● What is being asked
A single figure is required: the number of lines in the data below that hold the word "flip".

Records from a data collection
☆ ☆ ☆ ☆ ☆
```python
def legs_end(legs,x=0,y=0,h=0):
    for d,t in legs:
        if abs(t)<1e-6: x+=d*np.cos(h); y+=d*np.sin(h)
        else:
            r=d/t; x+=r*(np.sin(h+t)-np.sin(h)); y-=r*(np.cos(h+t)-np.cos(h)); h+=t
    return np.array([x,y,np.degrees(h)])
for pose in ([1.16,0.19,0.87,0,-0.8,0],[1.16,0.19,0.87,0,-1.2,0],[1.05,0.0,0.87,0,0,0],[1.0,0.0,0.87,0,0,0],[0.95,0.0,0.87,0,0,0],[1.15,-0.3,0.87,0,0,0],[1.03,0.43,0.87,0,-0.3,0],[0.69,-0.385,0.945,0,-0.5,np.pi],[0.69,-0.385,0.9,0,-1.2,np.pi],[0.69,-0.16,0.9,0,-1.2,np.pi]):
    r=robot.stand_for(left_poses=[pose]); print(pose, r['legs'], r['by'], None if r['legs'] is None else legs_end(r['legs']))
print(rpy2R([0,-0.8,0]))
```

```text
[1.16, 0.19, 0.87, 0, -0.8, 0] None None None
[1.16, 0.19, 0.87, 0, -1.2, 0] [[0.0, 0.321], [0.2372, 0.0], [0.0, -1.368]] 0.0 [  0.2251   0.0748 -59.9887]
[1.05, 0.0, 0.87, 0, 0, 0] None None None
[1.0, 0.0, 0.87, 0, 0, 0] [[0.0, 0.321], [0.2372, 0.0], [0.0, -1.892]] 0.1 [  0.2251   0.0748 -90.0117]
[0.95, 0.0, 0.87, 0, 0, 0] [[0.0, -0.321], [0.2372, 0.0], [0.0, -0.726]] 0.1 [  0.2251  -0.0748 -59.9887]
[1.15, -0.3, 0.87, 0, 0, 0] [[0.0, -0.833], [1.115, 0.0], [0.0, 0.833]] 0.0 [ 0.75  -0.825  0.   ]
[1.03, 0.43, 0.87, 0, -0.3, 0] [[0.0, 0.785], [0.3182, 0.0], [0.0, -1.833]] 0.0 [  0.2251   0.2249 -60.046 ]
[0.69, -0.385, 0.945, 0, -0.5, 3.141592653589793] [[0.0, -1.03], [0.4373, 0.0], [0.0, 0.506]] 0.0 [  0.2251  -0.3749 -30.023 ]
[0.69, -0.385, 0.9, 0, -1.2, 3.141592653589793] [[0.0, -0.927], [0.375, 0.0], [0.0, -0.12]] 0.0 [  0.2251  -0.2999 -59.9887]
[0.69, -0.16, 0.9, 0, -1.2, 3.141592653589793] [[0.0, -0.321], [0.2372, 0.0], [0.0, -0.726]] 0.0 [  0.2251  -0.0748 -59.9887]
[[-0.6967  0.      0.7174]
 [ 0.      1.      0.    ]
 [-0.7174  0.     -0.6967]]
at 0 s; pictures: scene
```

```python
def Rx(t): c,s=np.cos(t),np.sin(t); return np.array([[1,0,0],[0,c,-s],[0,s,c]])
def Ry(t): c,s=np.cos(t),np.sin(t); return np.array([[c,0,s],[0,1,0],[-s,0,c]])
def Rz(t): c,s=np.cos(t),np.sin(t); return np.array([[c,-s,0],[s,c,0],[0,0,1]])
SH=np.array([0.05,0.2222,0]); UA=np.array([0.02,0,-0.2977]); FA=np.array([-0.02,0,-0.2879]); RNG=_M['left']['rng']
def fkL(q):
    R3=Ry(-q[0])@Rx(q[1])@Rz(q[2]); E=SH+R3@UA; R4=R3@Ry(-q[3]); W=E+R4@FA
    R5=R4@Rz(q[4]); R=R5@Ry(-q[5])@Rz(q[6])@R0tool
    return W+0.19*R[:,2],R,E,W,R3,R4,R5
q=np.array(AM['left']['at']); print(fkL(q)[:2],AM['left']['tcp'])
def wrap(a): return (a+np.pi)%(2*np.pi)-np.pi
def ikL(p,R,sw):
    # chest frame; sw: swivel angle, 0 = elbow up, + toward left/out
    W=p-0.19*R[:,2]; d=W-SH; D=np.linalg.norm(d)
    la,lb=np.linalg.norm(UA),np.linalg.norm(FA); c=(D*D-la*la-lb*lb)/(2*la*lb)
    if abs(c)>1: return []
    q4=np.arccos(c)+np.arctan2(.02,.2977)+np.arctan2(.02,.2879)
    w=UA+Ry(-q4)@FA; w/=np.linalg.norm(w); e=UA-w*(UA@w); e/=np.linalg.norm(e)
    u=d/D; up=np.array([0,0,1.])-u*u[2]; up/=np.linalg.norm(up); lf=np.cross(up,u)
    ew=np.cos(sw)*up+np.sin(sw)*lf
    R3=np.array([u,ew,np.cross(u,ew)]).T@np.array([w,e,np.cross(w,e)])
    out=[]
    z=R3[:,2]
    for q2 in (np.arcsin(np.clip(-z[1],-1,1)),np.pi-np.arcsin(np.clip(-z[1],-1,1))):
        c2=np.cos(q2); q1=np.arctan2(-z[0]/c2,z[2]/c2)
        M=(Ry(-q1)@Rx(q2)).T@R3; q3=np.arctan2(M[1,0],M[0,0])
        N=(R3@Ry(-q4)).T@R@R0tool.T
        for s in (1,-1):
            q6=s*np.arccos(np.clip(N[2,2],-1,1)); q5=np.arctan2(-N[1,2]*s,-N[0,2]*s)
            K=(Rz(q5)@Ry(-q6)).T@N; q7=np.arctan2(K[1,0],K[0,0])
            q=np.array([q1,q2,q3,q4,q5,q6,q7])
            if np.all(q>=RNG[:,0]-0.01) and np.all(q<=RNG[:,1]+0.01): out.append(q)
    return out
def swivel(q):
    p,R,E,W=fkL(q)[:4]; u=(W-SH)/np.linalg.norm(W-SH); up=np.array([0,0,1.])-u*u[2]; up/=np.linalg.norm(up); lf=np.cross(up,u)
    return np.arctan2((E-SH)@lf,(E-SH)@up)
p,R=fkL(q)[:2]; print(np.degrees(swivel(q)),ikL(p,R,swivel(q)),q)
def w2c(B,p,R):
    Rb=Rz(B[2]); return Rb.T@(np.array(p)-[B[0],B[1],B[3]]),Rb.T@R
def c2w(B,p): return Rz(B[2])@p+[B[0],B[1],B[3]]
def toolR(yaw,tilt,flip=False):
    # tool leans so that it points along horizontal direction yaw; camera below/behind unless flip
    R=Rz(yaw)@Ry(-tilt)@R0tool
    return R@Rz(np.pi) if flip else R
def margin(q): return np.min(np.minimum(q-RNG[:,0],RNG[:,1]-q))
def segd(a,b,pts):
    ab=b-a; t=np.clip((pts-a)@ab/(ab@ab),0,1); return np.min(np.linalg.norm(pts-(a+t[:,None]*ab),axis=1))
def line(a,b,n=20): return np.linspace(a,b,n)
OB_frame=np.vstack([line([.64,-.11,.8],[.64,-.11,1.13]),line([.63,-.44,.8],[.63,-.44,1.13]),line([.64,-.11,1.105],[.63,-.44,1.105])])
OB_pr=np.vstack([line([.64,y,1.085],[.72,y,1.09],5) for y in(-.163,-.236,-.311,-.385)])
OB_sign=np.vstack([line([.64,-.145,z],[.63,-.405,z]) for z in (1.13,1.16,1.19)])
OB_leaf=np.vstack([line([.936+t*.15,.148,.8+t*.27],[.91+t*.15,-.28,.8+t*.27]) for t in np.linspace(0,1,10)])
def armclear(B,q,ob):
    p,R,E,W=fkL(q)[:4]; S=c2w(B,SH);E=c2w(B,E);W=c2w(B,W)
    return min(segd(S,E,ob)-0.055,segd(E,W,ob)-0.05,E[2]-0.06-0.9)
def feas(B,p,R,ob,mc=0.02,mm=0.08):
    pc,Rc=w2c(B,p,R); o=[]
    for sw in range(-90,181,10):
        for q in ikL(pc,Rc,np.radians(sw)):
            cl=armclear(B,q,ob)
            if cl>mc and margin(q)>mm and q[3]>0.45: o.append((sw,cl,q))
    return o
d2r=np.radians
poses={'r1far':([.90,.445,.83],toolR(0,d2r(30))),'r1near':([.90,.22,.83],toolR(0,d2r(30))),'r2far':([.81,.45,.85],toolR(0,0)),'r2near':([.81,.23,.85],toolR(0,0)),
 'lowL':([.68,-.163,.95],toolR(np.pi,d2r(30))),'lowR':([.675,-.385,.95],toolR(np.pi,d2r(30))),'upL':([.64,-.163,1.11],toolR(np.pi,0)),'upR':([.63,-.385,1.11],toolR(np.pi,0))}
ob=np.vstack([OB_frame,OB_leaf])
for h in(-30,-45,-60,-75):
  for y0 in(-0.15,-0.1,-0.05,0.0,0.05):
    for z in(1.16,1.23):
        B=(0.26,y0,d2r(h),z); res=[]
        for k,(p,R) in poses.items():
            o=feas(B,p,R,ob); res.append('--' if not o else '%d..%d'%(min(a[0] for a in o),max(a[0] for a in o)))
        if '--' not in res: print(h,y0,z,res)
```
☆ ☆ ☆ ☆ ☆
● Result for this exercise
3